The new baby is officially home, but the biggest question is going to be how are the other siblings going to adjust? Almost every single parent that has had their first child will automatically know to prepare the older sibling for a new baby. There are so many different ways to do this, but most important is going to be making sure that all of the siblings in the house get attention.
Tips For A Smooth Transition
If the children in the house are older – sometimes it can be an easier transition. If the children are in their teens, this can be challenging, but it also can be a great help. Keeping older children involved during the pregnancy and even including them in activities such as an ultrasound to find out the sex of the baby can make everyone in the same house feel connected and still maintain communication. Older children can be helpful, but also understanding and provide lots of support.
If you have younger children that are all under five years old – that can be a major adjustment. When children are younger and still going through the toddler years, they are still quite demanding of your time. While they are starting to develop their personalities and learning how to become independent, toddler’s are still looking for mom to comfort and carry them. It also can be tricky trying to explain to a toddler about a new baby in the house. One way to explain or help a toddler understand that a new baby will be coming home is by giving your toddler a toy baby. Lots of toddler’s around 2 and 3 years of age love to play pretend with mom. Having a toy baby can show toddler’s that they need to take care of their baby.

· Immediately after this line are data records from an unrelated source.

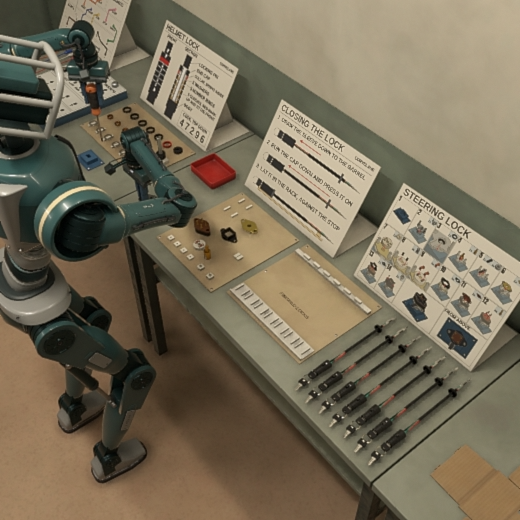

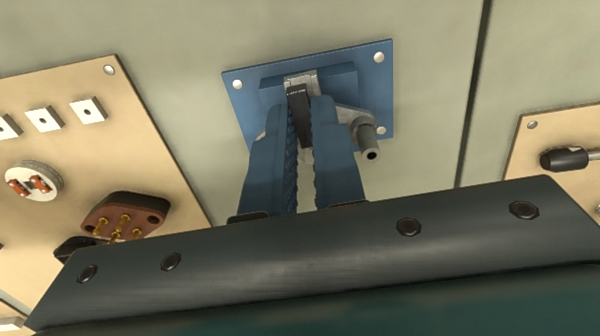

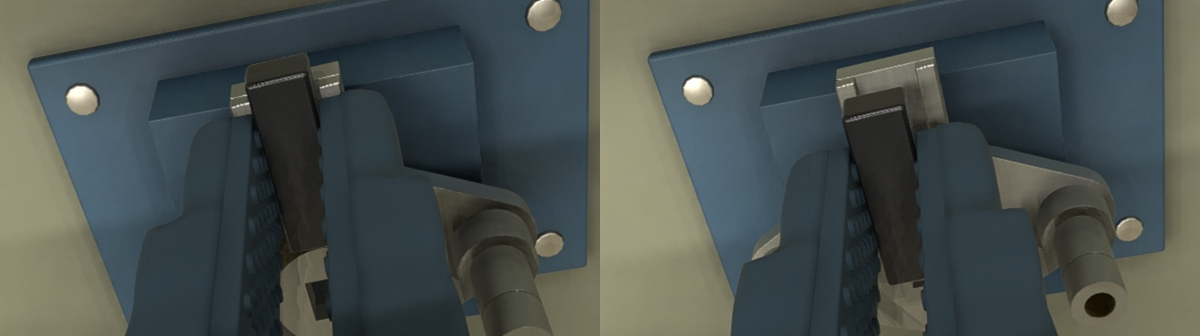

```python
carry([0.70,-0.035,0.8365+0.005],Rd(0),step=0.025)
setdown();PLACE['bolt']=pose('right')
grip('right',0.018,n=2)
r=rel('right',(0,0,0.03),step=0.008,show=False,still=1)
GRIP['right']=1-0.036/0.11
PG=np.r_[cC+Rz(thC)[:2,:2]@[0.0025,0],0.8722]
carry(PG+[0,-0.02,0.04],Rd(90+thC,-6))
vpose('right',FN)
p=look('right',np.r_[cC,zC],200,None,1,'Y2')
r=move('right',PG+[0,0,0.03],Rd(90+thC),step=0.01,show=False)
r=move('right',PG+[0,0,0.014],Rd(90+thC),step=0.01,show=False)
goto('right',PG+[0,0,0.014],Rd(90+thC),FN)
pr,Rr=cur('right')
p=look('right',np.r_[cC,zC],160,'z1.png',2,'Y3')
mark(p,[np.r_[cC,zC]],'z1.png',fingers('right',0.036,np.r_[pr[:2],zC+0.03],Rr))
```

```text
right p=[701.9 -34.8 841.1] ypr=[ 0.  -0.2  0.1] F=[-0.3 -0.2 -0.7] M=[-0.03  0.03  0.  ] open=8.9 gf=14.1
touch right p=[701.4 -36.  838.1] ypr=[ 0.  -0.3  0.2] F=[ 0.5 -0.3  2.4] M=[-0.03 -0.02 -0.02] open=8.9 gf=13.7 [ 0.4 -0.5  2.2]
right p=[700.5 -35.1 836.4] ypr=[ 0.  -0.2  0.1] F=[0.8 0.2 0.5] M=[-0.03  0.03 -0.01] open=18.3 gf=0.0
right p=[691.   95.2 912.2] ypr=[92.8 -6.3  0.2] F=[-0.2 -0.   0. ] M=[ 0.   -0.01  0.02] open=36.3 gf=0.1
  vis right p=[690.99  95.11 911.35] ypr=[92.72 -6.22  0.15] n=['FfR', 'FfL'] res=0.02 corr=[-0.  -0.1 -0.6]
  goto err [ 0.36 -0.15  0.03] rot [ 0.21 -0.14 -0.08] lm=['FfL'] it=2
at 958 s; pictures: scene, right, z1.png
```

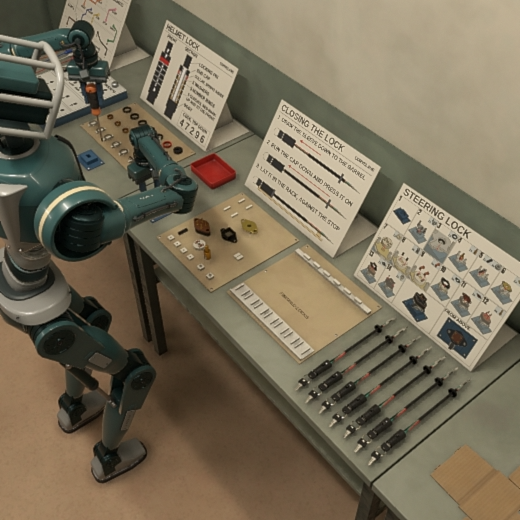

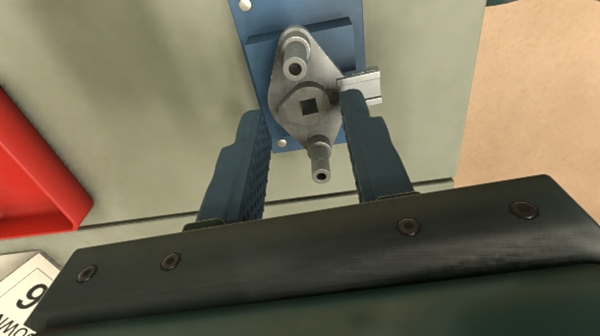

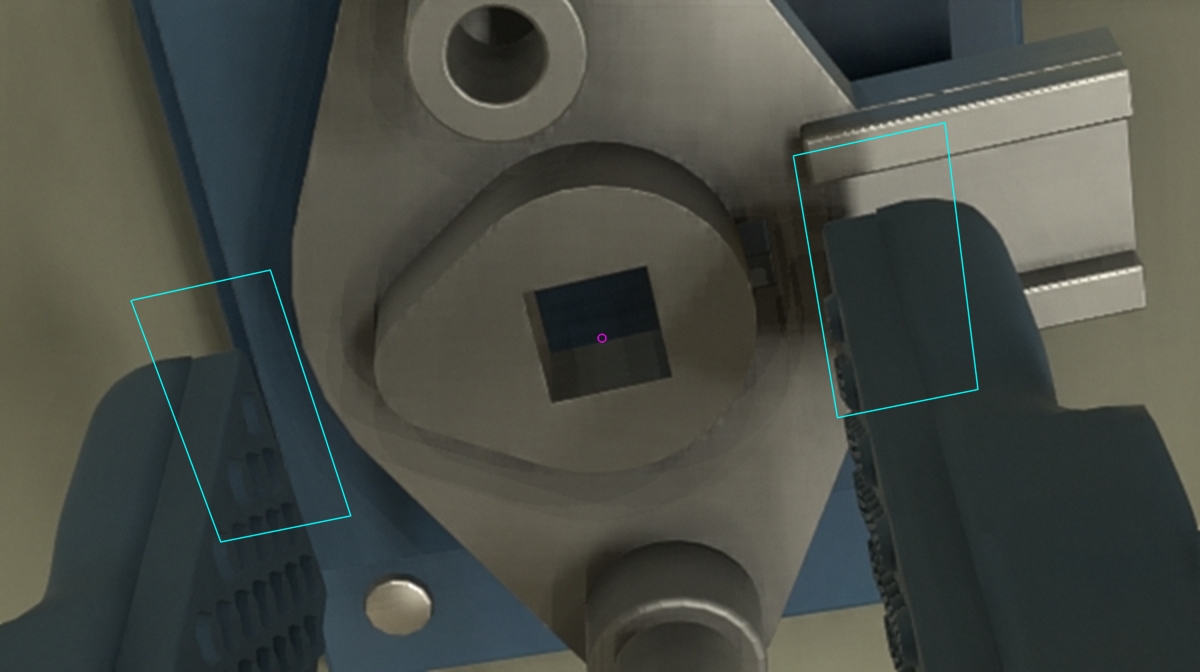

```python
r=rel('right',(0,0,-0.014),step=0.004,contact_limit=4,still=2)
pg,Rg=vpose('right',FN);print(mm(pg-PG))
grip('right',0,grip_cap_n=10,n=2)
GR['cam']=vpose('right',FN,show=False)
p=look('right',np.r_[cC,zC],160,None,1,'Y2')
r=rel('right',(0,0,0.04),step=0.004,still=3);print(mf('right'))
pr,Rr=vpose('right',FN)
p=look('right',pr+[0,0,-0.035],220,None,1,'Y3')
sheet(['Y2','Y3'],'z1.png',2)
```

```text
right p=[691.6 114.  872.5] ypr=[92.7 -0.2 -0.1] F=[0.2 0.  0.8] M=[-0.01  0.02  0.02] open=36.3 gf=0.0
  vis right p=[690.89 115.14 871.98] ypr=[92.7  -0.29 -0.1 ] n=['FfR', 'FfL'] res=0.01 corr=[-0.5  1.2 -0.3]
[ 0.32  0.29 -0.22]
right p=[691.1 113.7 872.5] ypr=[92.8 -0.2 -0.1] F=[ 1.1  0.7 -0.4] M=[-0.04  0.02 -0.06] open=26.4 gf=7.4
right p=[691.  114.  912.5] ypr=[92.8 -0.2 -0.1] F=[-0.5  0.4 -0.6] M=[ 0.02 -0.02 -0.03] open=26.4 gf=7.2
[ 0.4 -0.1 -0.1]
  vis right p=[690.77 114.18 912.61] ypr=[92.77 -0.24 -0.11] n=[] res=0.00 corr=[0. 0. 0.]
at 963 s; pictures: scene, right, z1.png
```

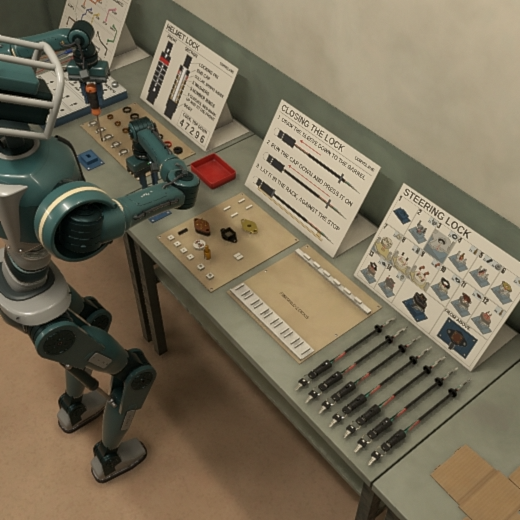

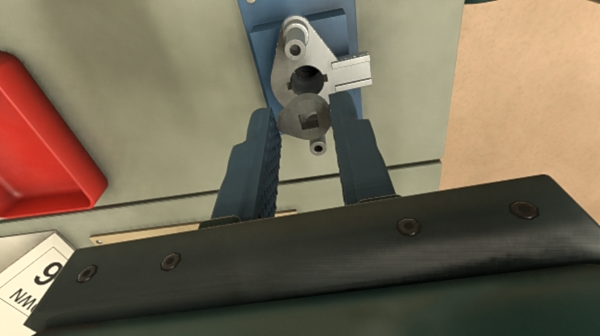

When bringing home a new baby, all of the younger siblings will understand that the new baby needs to be comforted and taken care of. You might be surprised to see how well the adjustment goes if you keep your younger children involved with everything in regards to having a new baby. Also, a great way to help the adjustment period is by making sure that you take time and do things with your older children. It can be something simple like watching a movie together or even making a meal. As long as you are giving attention to all of the children – the tantrums and other issues in the house can be minimalized.
If at any time you feel like the adjustment period with a new baby is not going right or it doesn’t feel like anything is being resolved, you should always contact your pediatrician. You may need other suggestions or you may need to go a different route, if your children are struggling with a new baby in the house. The main thing to do is remain calm and show your children as much love/understanding as you can. The first few months are always an adjustment.